Phytoene

15,15'-cis-phytoene Carotene (Colorless precursor)

Function

Phytoene is a colorless carotenoid precursor found in many fruits and vegetables including tomatoes, carrots, peppers, apricots, and citrus. It is one of the earliest committed carotenoid molecules in the biosynthesis of colored carotenoids such as lycopene, beta-carotene, lutein, and zeaxanthin.

Although phytoene does not have the strong visible color of later carotenoids, it is biologically important because it represents a foundational step in plant pigment production. In human nutrition, phytoene contributes to carotenoid intake and has been studied for antioxidant-related effects, skin photoprotection, and interactions with ultraviolet-related stress pathways.

Phytoene is lipid-soluble and can accumulate in human tissues, including skin, where it may contribute to carotenoid-associated photoprotective networks when consumed from plant foods.

Production

Plants synthesize phytoene from geranylgeranyl pyrophosphate through the enzyme phytoene synthase.

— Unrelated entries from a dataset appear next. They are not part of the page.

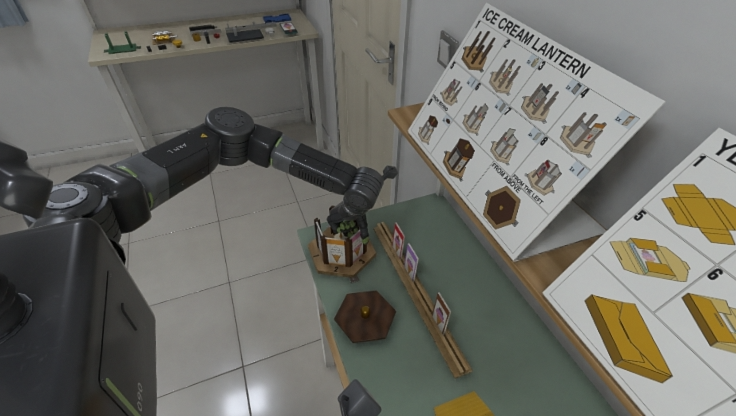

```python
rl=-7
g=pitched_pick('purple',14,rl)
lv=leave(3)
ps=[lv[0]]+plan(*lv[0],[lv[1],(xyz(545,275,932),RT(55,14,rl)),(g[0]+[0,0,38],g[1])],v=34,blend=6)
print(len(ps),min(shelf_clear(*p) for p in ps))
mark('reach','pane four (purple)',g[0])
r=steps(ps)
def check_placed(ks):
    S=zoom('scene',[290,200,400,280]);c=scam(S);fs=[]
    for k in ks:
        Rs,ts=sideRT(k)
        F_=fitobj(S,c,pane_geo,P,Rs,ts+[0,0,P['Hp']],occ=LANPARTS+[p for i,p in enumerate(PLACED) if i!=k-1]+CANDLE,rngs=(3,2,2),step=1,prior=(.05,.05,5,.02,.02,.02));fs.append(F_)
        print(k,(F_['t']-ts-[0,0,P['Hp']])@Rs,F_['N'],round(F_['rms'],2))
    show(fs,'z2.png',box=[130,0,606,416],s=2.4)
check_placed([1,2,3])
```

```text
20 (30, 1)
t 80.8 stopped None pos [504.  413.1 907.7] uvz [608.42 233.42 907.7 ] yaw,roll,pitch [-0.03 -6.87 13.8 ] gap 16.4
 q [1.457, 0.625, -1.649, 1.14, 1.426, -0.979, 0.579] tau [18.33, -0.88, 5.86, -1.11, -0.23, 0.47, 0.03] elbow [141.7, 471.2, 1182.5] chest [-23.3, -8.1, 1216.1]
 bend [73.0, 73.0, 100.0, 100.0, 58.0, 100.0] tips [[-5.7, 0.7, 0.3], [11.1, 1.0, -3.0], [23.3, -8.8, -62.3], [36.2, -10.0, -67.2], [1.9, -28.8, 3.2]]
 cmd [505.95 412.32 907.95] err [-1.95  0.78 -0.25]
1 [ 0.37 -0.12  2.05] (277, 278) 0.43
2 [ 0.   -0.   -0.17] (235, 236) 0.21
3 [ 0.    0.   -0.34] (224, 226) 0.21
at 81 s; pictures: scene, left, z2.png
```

This reaction is a major committed step in carotenoid biosynthesis. Phytoene is then converted through desaturation reactions into phytofluene, zeta-carotene, lycopene, and downstream carotenoids.

Phytoene occurs in many plant tissues even when not visually apparent because it is colorless. Its levels depend on plant genetics, ripeness, tissue type, light exposure, and processing.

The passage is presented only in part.